Mayors may sack commissioners only under certain circumstances -- such as for official misconduct or inefficiency -- the Court of Appeals ruled. Former Mayor Martin O'Malley fired Clark in November 2004 after allegations resulting from a domestic dispute with his fiancee. The allegations were later determined to be unfounded.
Portions of the case, including how much Clark may be entitled to in damages, must still be resolved by the Baltimore City Circuit Court. Clark's original lawsuit sought $120 million and the opportunity to return to his job -- though city officials said his return is highly unlikely.
"We're pleased with the outcome, obviously," said Neal M. Janey Sr., who is representing Clark. "We expected to prevail in the case because the mayor's position as far as we were concerned had no legal merit."
O'Malley hired Clark in February 2003, and the former commissioner signed a contract stipulating that the city could fire him for any reason. After allegations surfaced about the dispute with Clark's fiancee, O'Malley said the issue had become a distraction and fired him.
Clark argued that the at-will provision of the contract was invalid because state law says the police commissioner may be fired only for "official misconduct, malfeasance, inefficiency or incompetency, including prolonged illness." A Circuit Court ruled for the city, but the Court of Special Appeals -- which is the court just below the one that made yesterday's ruling -- reversed the decision.
The city appealed, arguing that state law sets only a "baseline" of circumstances under which a mayor can fire a police commissioner and that the city could stipulate further circumstances, as it did in the contract. But the Court of Appeals disagreed, countering that the law invalidated the contract provision.
In its decision, the court explains the unusual legal history of the police department, repeatedly noting that it is technically a function of state government. Wrested from Baltimore's control before the Civil War, the police commissioner was appointed by the legislature and then the governor for decades.

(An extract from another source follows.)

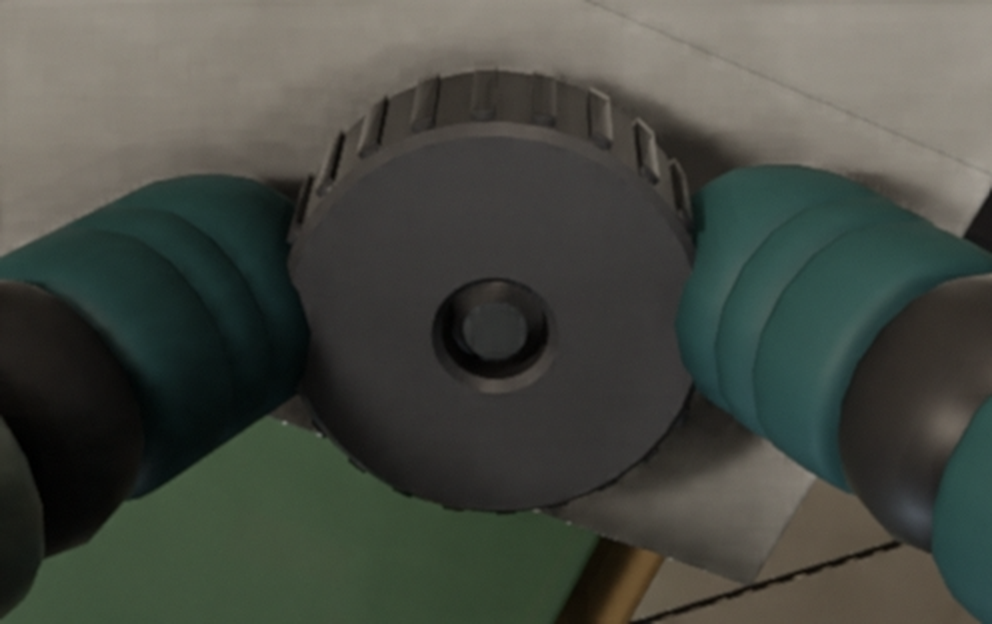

In 1976, the mayor was given the power to appoint the commissioner for a term of six years but, according to the opinion, the "police commissioner remains an employee and agent of the state of Maryland," even though the mayor and City Council have oversight of the department's budget.

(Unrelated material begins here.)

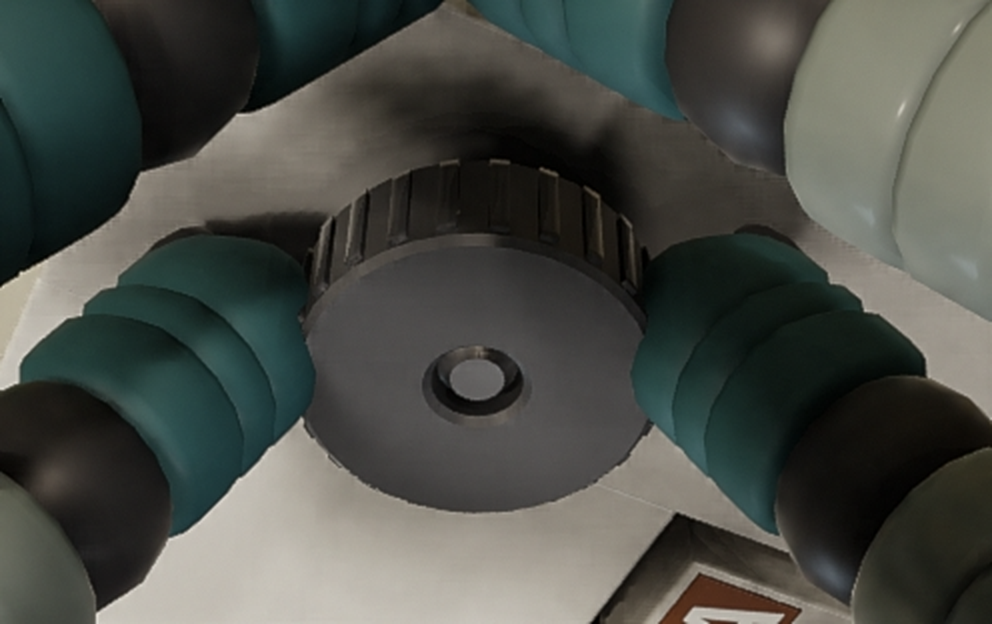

Clark's successor, Leonard D. Hamm, resigned in July. The current commissioner, Frederick H. Bealefeld III, has the same language in his contract regarding termination without cause.

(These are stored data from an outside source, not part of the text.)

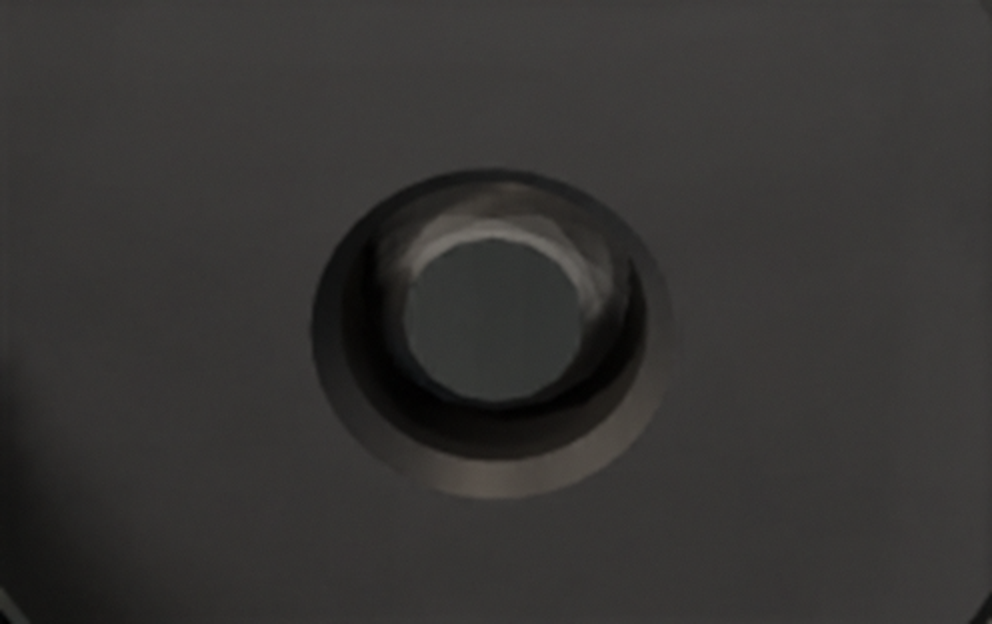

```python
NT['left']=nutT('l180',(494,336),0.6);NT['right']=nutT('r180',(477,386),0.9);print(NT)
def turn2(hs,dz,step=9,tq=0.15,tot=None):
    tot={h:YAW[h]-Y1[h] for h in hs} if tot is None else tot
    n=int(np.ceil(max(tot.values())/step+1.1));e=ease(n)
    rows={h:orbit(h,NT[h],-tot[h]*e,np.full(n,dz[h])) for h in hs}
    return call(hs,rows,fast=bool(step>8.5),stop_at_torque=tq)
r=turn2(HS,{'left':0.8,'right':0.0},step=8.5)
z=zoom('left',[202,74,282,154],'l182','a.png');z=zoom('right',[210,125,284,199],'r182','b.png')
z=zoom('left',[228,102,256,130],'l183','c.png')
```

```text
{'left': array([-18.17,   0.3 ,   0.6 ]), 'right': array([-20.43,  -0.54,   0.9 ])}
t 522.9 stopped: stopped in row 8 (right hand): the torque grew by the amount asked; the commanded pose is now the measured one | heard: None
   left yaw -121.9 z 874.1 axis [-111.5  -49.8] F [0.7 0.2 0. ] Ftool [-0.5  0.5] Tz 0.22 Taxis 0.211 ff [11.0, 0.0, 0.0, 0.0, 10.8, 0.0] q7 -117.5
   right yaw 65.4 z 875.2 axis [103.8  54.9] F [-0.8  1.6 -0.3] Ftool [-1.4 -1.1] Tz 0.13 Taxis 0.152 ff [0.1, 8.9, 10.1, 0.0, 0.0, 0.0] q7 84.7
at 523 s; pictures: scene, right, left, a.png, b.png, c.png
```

City officials argued that Clark is unlikely to return to his job because his term would have expired in June 2008 even if he had not been fired. Remaining legal issues are likely to take longer than that to resolve, they said.
The city may argue in the lower court that Clark's case should be thrown out because he accepted some portions of the contract, such as pension rights, but has tried to disavow others.
Attorneys will also wrangle over how much the city may owe Clark if he is ultimately successful. The contract said the city is required to make only one lump-sum payment equal to six months salary.
City Solicitor George Nilson said he believes the law should be changed to give the city more latitude to fire its commissioner.
"This decision is unfortunate public policy," Nilson said. "We ought to be seriously considering going down to Annapolis to change the law that tied our hands here."
That kind of change is likely to receive a favorable hearing from O'Malley, now the governor. He issued a statement saying he would support giving the mayor power to fire the commissioner at will.
"We would support any efforts by the city now or in the future to clarify the law so that the mayor of Baltimore has the same hiring and removal authority that other county executives have," the statement says.